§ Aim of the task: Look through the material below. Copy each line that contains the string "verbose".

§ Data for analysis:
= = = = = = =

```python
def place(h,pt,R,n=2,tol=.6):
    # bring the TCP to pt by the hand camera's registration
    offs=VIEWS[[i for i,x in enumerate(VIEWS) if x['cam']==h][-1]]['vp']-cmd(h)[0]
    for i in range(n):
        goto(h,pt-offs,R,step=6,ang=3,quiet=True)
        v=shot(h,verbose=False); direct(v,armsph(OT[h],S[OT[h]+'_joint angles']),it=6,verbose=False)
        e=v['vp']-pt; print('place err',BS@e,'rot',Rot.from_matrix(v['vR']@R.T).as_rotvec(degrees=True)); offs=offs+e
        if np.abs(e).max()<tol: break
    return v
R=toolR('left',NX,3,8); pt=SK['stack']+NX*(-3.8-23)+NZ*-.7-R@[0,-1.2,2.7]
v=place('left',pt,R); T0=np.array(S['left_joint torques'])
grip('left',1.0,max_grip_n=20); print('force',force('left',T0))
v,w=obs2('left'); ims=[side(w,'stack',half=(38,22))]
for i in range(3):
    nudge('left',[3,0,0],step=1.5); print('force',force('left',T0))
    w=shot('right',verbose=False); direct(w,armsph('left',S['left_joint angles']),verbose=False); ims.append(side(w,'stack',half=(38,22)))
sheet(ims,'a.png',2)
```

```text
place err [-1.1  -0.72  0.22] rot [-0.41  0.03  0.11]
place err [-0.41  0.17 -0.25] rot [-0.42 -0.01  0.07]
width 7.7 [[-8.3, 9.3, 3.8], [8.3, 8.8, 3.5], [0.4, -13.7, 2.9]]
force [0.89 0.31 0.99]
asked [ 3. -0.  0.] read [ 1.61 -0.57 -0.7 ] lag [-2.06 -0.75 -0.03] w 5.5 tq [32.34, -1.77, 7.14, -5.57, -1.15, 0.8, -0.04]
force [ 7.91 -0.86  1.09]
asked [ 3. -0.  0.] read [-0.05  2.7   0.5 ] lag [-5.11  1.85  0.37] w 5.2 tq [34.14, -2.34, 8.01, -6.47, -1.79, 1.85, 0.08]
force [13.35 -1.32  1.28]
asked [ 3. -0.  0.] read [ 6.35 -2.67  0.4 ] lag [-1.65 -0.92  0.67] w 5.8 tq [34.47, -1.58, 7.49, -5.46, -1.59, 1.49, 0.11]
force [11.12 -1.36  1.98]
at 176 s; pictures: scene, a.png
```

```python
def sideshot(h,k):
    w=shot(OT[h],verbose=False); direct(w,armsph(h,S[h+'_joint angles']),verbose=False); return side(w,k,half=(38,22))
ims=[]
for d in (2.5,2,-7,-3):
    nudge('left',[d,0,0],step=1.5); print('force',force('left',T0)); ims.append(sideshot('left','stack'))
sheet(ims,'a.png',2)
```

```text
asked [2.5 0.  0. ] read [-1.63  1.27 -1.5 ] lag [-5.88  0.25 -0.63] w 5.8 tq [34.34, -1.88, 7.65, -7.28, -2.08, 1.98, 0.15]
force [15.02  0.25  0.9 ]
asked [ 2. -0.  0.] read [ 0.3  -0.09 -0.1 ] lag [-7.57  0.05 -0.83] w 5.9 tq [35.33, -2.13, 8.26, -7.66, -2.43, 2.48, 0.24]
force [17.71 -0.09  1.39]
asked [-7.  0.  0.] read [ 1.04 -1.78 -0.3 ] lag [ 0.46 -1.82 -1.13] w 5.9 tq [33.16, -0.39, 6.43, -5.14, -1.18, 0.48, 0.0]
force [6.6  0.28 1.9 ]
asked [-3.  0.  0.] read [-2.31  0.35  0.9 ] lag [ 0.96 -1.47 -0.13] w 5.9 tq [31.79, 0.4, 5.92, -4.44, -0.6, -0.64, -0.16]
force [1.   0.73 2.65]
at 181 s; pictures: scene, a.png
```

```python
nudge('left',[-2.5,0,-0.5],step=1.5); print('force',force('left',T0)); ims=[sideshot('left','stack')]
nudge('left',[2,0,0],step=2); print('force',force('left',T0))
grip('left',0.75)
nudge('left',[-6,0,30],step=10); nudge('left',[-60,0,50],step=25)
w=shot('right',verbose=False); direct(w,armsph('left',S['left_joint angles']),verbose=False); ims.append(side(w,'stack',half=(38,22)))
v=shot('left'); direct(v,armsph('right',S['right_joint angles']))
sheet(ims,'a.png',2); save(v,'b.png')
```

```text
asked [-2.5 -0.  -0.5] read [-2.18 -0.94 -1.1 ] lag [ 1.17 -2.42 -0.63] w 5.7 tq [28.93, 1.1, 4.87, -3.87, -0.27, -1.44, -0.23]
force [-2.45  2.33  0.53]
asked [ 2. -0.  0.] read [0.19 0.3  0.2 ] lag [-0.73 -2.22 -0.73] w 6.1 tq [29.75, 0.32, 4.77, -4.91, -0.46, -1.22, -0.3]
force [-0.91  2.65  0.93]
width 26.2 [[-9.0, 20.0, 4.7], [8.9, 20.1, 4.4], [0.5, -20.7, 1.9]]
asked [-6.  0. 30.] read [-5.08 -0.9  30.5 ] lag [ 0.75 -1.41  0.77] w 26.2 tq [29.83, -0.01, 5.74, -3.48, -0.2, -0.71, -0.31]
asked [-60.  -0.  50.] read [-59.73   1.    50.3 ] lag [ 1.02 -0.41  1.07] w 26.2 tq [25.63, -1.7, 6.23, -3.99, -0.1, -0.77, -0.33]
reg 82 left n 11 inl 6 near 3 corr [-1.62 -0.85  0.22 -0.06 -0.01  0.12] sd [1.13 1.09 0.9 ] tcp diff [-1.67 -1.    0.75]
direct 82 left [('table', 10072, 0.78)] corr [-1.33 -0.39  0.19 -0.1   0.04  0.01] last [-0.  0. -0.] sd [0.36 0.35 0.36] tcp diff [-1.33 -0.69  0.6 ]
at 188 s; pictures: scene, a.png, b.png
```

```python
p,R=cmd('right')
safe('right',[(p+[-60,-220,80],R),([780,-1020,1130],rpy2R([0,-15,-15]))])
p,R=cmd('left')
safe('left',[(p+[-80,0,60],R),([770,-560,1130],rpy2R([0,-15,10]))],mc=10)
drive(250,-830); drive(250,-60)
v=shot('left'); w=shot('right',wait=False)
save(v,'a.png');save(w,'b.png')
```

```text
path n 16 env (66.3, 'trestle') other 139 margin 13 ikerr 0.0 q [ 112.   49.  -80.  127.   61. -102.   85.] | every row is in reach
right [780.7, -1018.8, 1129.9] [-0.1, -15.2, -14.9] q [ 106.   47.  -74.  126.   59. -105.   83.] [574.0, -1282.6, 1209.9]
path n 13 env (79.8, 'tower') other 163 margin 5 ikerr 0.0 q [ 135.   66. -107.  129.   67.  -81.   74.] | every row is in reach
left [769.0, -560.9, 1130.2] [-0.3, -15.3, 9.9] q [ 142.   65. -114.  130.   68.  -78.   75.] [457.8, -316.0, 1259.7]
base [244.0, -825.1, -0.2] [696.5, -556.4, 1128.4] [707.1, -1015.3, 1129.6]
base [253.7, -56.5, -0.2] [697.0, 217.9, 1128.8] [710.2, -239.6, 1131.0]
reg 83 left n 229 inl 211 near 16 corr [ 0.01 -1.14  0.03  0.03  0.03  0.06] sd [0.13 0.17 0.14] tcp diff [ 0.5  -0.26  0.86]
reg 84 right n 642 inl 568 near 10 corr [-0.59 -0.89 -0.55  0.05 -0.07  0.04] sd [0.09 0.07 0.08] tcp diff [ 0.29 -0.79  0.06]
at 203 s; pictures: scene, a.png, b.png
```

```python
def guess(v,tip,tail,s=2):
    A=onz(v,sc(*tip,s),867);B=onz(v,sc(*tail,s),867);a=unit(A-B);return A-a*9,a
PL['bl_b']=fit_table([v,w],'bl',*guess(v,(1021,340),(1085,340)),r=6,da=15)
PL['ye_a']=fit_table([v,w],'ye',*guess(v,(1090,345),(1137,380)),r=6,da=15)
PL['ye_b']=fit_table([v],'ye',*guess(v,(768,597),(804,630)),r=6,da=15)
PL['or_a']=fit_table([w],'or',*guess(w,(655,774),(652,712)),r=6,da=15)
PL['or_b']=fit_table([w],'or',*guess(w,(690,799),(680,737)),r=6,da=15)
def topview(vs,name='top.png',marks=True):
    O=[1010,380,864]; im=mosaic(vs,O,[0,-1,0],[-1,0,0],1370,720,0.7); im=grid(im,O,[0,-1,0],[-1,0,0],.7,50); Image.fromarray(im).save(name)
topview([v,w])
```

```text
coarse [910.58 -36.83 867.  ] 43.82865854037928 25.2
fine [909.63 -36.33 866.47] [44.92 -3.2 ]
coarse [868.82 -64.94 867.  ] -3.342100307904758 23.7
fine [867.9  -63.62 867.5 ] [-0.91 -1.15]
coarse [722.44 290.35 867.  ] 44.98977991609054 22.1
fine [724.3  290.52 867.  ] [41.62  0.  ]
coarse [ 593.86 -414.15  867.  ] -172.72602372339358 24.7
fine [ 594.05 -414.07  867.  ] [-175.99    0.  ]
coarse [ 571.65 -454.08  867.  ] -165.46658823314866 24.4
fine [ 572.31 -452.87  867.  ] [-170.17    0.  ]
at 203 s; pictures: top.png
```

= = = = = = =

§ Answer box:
        v=shot(h,verbose=False); direct(v,armsph(OT[h],S[OT[h]+'_joint angles']),it=6,verbose=False)
    w=shot('right',verbose=False); direct(w,armsph('left',S['left_joint angles']),verbose=False); ims.append(side(w,'stack',half=(38,22)))
    w=shot(OT[h],verbose=False); direct(w,armsph(h,S[h+'_joint angles']),verbose=False); return side(w,k,half=(38,22))
w=shot('right',verbose=False); direct(w,armsph('left',S['left_joint angles']),verbose=False); ims.append(side(w,'stack',half=(38,22)))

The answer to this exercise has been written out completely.